I don't completely agree. The acceleration is a function of torque on the wheels. And that depends on the gearbox. Whenever I take the s2000 out. I redline her in 1 st , 2nd and 3rd gear. 8000 rpm in 3rd gear is just 65mph. I had the s2000 for 2 years and have only 1 speed violation, and that was for unsafe accelaration - surprisingly.

And it is this gearing which gives s2000 a 5.4s 0-60 time compared to a 5.5 s 0-60 time of a Solstice GXP, inspite of having lower torque. Source (0-60 Times | 0 to 60 MPH and Quarter Mile Times for Fast Sports Cars, Muscle Car and 2011, 2012 and 2013 Luxury Car performance stats!).

My point is not to showcase my S2000. In your 2.0l turbo motor GM has 256 Hp.
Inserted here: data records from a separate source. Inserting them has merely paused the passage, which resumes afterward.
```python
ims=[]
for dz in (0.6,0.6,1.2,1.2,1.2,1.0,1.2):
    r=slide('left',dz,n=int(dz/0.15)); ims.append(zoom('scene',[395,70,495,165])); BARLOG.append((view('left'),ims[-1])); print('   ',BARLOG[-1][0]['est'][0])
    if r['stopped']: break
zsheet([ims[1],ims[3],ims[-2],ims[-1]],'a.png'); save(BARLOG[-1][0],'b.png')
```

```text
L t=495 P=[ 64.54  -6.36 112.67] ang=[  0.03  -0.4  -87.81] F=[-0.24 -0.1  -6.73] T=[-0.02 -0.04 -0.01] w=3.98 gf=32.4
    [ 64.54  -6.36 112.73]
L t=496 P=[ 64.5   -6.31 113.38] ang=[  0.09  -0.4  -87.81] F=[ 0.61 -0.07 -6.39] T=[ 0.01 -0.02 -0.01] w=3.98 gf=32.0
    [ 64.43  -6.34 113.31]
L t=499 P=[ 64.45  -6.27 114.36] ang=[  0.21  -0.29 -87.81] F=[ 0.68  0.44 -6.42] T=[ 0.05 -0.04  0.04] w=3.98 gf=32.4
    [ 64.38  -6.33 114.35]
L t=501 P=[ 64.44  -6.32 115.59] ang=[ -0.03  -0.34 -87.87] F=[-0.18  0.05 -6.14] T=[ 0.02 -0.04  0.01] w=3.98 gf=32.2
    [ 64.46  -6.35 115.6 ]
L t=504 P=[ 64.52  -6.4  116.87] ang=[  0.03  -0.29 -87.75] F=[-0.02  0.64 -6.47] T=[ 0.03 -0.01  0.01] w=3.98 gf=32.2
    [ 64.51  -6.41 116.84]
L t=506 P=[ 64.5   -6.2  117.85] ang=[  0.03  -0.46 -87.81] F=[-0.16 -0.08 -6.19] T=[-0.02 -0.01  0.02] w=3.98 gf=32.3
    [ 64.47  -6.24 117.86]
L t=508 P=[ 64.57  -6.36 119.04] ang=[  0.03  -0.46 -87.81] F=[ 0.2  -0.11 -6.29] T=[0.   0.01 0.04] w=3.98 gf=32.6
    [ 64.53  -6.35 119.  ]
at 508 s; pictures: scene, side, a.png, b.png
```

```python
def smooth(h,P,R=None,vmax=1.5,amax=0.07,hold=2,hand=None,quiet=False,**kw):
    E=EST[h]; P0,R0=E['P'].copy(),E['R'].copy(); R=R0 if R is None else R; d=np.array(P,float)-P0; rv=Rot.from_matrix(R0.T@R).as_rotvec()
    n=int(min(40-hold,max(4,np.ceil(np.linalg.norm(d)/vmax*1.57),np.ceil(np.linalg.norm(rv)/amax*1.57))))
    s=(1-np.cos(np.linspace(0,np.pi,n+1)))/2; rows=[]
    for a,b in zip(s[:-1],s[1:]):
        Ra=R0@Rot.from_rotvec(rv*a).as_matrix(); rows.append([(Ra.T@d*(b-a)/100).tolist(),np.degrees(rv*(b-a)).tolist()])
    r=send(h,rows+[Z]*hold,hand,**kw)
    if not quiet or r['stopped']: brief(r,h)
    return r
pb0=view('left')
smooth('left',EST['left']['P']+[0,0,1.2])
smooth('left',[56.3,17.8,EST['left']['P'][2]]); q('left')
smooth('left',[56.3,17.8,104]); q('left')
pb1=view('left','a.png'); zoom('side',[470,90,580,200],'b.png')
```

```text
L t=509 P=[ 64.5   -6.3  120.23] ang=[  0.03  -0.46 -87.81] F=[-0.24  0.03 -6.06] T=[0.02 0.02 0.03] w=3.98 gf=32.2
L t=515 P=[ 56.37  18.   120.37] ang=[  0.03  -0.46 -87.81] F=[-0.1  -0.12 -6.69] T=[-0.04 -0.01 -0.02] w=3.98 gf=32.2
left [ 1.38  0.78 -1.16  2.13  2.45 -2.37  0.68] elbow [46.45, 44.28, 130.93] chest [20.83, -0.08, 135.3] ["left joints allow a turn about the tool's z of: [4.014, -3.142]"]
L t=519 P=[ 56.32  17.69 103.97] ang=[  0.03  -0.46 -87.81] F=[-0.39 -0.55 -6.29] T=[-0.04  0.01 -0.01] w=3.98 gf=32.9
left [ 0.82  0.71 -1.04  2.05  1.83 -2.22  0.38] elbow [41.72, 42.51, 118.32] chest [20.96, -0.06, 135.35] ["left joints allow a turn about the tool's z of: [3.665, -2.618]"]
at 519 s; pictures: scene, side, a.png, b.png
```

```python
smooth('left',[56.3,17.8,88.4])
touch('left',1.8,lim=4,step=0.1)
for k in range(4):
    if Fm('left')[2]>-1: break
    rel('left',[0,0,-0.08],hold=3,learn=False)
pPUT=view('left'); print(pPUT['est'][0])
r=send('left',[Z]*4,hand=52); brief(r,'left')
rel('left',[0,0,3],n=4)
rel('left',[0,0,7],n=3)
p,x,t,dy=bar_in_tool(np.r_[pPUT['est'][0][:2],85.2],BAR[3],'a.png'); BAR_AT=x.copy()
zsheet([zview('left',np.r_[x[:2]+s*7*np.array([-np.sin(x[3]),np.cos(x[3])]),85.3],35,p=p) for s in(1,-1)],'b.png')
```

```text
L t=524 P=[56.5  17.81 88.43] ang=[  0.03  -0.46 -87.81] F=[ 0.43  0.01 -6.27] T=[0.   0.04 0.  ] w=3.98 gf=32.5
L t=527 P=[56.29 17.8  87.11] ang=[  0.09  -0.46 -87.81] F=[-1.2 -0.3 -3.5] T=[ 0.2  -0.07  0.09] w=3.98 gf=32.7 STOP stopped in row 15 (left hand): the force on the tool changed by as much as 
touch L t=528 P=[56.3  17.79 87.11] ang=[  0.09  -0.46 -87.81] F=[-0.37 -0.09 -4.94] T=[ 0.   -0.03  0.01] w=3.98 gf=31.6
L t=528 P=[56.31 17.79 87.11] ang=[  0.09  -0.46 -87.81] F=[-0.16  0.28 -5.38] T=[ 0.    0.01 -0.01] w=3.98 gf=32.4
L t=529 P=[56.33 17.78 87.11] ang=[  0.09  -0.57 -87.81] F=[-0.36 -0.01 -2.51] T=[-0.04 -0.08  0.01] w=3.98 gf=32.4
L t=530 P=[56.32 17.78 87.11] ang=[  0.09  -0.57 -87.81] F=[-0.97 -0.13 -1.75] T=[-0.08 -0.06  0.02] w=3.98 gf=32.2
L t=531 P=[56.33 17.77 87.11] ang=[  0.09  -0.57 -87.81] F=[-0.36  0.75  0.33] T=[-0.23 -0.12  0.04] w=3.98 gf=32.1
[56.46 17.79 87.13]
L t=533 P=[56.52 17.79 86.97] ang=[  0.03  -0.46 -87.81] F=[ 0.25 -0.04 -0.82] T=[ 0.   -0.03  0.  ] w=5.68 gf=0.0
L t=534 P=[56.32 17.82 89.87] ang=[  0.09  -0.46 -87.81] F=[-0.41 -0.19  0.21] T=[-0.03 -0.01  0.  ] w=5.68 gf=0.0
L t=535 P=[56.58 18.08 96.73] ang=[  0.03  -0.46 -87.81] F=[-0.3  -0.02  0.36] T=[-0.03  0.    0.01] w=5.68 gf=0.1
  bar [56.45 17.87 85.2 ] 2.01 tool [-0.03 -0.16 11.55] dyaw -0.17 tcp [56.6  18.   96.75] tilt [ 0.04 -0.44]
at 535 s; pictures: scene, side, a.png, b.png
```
S2000 has 240Hp from 2.0l NA. Both are good engineering. You want to feel the torque like a dragster, I like revving up like an F1 car. People have their preferences.

I don't know why VW derated the GTi and I rag my best friend everyday about that. That design attitude alone is a big turnoff for me fir the Gti (-making a nice engine and derating it significantly for a sportscar)

Nobody makes a cheap, lightweight no holds barred sportscar anymore. What we get is high horsepower luxobarges.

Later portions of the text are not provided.